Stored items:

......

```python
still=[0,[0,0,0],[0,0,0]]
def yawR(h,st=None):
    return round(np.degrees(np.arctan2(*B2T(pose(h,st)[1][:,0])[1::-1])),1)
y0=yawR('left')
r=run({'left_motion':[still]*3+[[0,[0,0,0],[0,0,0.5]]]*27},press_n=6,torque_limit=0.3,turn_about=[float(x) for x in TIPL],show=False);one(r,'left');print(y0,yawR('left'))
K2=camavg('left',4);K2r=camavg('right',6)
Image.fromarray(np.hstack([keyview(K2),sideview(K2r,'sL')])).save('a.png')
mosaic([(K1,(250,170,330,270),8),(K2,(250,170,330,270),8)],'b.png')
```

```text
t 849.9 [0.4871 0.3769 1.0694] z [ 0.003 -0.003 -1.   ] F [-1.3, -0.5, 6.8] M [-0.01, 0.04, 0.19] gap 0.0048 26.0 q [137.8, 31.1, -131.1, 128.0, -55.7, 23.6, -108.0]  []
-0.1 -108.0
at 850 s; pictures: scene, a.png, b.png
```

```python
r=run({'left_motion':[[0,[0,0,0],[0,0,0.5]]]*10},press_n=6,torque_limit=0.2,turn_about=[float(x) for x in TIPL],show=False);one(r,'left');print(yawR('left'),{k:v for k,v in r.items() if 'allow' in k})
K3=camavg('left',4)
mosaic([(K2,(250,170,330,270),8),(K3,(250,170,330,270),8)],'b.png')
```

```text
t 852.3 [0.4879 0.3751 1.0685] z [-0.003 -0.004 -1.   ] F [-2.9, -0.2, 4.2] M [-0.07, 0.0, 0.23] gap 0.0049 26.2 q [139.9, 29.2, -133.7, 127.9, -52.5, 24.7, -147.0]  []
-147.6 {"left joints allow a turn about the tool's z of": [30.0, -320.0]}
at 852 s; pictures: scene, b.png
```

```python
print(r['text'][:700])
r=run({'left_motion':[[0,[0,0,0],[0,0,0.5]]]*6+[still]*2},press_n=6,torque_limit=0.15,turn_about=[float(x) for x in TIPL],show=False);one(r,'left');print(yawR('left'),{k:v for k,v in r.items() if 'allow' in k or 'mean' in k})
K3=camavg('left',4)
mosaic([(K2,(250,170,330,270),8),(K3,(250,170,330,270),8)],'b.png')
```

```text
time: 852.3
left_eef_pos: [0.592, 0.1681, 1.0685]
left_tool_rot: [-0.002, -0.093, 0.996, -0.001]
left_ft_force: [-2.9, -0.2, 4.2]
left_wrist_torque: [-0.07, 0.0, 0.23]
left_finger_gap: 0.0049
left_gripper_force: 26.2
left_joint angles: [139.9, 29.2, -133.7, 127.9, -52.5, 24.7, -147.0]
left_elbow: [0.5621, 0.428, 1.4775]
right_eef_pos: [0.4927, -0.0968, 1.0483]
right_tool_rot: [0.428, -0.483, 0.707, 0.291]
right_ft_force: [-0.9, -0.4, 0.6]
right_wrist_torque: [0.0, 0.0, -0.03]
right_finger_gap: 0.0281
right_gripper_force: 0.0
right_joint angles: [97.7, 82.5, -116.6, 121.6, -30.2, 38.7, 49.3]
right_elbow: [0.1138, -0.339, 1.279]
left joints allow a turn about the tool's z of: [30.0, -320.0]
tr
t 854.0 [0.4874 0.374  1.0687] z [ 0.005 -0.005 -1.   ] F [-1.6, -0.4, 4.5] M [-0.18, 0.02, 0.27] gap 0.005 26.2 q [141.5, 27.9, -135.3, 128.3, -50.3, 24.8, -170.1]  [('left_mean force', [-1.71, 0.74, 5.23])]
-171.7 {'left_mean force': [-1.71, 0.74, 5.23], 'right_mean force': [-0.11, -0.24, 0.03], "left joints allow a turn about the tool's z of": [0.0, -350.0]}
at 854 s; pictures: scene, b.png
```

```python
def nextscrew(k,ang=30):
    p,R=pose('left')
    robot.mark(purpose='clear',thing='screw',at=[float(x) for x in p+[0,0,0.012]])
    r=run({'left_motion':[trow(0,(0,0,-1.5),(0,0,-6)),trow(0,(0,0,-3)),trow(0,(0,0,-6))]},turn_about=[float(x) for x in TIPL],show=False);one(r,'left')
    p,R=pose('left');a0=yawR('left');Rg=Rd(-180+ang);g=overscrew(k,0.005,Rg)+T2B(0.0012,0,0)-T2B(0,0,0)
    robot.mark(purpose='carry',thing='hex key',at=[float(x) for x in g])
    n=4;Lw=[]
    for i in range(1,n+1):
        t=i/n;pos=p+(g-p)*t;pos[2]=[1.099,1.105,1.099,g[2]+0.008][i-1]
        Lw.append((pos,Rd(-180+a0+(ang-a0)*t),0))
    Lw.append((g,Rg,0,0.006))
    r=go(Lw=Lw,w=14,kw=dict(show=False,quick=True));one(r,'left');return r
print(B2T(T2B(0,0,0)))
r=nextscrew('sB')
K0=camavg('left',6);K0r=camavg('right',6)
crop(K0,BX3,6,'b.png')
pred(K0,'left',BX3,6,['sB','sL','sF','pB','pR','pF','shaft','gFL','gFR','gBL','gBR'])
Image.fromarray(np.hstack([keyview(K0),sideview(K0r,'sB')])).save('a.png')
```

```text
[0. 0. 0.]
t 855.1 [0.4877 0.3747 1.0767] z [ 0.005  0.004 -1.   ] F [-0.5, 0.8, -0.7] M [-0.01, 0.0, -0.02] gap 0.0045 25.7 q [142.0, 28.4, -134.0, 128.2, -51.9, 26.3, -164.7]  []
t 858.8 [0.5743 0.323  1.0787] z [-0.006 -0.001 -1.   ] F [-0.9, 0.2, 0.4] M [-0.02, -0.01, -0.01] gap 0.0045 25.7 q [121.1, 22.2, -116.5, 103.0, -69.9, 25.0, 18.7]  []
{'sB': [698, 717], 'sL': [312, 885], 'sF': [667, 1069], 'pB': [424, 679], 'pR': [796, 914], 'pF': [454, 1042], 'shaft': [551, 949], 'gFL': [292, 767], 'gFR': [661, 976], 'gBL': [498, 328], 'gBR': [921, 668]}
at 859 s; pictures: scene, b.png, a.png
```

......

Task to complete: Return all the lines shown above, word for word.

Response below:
```python
still=[0,[0,0,0],[0,0,0]]
def yawR(h,st=None):
    return round(np.degrees(np.arctan2(*B2T(pose(h,st)[1][:,0])[1::-1])),1)
y0=yawR('left')
r=run({'left_motion':[still]*3+[[0,[0,0,0],[0,0,0.5]]]*27},press_n=6,torque_limit=0.3,turn_about=[float(x) for x in TIPL],show=False);one(r,'left');print(y0,yawR('left'))
K2=camavg('left',4);K2r=camavg('right',6)
Image.fromarray(np.hstack([keyview(K2),sideview(K2r,'sL')])).save('a.png')
mosaic([(K1,(250,170,330,270),8),(K2,(250,170,330,270),8)],'b.png')
```

```text
t 849.9 [0.4871 0.3769 1.0694] z [ 0.003 -0.003 -1.   ] F [-1.3, -0.5, 6.8] M [-0.01, 0.04, 0.19] gap 0.0048 26.0 q [137.8, 31.1, -131.1, 128.0, -55.7, 23.6, -108.0]  []
-0.1 -108.0
at 850 s; pictures: scene, a.png, b.png
```

```python
r=run({'left_motion':[[0,[0,0,0],[0,0,0.5]]]*10},press_n=6,torque_limit=0.2,turn_about=[float(x) for x in TIPL],show=False);one(r,'left');print(yawR('left'),{k:v for k,v in r.items() if 'allow' in k})
K3=camavg('left',4)
mosaic([(K2,(250,170,330,270),8),(K3,(250,170,330,270),8)],'b.png')
```

```text
t 852.3 [0.4879 0.3751 1.0685] z [-0.003 -0.004 -1.   ] F [-2.9, -0.2, 4.2] M [-0.07, 0.0, 0.23] gap 0.0049 26.2 q [139.9, 29.2, -133.7, 127.9, -52.5, 24.7, -147.0]  []
-147.6 {"left joints allow a turn about the tool's z of": [30.0, -320.0]}
at 852 s; pictures: scene, b.png
```

```python
print(r['text'][:700])
r=run({'left_motion':[[0,[0,0,0],[0,0,0.5]]]*6+[still]*2},press_n=6,torque_limit=0.15,turn_about=[float(x) for x in TIPL],show=False);one(r,'left');print(yawR('left'),{k:v for k,v in r.items() if 'allow' in k or 'mean' in k})
K3=camavg('left',4)
mosaic([(K2,(250,170,330,270),8),(K3,(250,170,330,270),8)],'b.png')
```

```text
time: 852.3
left_eef_pos: [0.592, 0.1681, 1.0685]
left_tool_rot: [-0.002, -0.093, 0.996, -0.001]
left_ft_force: [-2.9, -0.2, 4.2]
left_wrist_torque: [-0.07, 0.0, 0.23]
left_finger_gap: 0.0049
left_gripper_force: 26.2
left_joint angles: [139.9, 29.2, -133.7, 127.9, -52.5, 24.7, -147.0]
left_elbow: [0.5621, 0.428, 1.4775]
right_eef_pos: [0.4927, -0.0968, 1.0483]
right_tool_rot: [0.428, -0.483, 0.707, 0.291]
right_ft_force: [-0.9, -0.4, 0.6]
right_wrist_torque: [0.0, 0.0, -0.03]
right_finger_gap: 0.0281
right_gripper_force: 0.0
right_joint angles: [97.7, 82.5, -116.6, 121.6, -30.2, 38.7, 49.3]
right_elbow: [0.1138, -0.339, 1.279]
left joints allow a turn about the tool's z of: [30.0, -320.0]
tr
t 854.0 [0.4874 0.374  1.0687] z [ 0.005 -0.005 -1.   ] F [-1.6, -0.4, 4.5] M [-0.18, 0.02, 0.27] gap 0.005 26.2 q [141.5, 27.9, -135.3, 128.3, -50.3, 24.8, -170.1]  [('left_mean force', [-1.71, 0.74, 5.23])]
-171.7 {'left_mean force': [-1.71, 0.74, 5.23], 'right_mean force': [-0.11, -0.24, 0.03], "left joints allow a turn about the tool's z of": [0.0, -350.0]}
at 854 s; pictures: scene, b.png
```

```python
def nextscrew(k,ang=30):
    p,R=pose('left')
    robot.mark(purpose='clear',thing='screw',at=[float(x) for x in p+[0,0,0.012]])
    r=run({'left_motion':[trow(0,(0,0,-1.5),(0,0,-6)),trow(0,(0,0,-3)),trow(0,(0,0,-6))]},turn_about=[float(x) for x in TIPL],show=False);one(r,'left')
    p,R=pose('left');a0=yawR('left');Rg=Rd(-180+ang);g=overscrew(k,0.005,Rg)+T2B(0.0012,0,0)-T2B(0,0,0)
    robot.mark(purpose='carry',thing='hex key',at=[float(x) for x in g])
    n=4;Lw=[]
    for i in range(1,n+1):
        t=i/n;pos=p+(g-p)*t;pos[2]=[1.099,1.105,1.099,g[2]+0.008][i-1]
        Lw.append((pos,Rd(-180+a0+(ang-a0)*t),0))
    Lw.append((g,Rg,0,0.006))
    r=go(Lw=Lw,w=14,kw=dict(show=False,quick=True));one(r,'left');return r
print(B2T(T2B(0,0,0)))
r=nextscrew('sB')
K0=camavg('left',6);K0r=camavg('right',6)
crop(K0,BX3,6,'b.png')
pred(K0,'left',BX3,6,['sB','sL','sF','pB','pR','pF','shaft','gFL','gFR','gBL','gBR'])
Image.fromarray(np.hstack([keyview(K0),sideview(K0r,'sB')])).save('a.png')
```

```text
[0. 0. 0.]
t 855.1 [0.4877 0.3747 1.0767] z [ 0.005  0.004 -1.   ] F [-0.5, 0.8, -0.7] M [-0.01, 0.0, -0.02] gap 0.0045 25.7 q [142.0, 28.4, -134.0, 128.2, -51.9, 26.3, -164.7]  []
t 858.8 [0.5743 0.323  1.0787] z [-0.006 -0.001 -1.   ] F [-0.9, 0.2, 0.4] M [-0.02, -0.01, -0.01] gap 0.0045 25.7 q [121.1, 22.2, -116.5, 103.0, -69.9, 25.0, 18.7]  []
{'sB': [698, 717], 'sL': [312, 885], 'sF': [667, 1069], 'pB': [424, 679], 'pR': [796, 914], 'pF': [454, 1042], 'shaft': [551, 949], 'gFL': [292, 767], 'gFR': [661, 976], 'gBL': [498, 328], 'gBR': [921, 668]}
at 859 s; pictures: scene, b.png, a.png
```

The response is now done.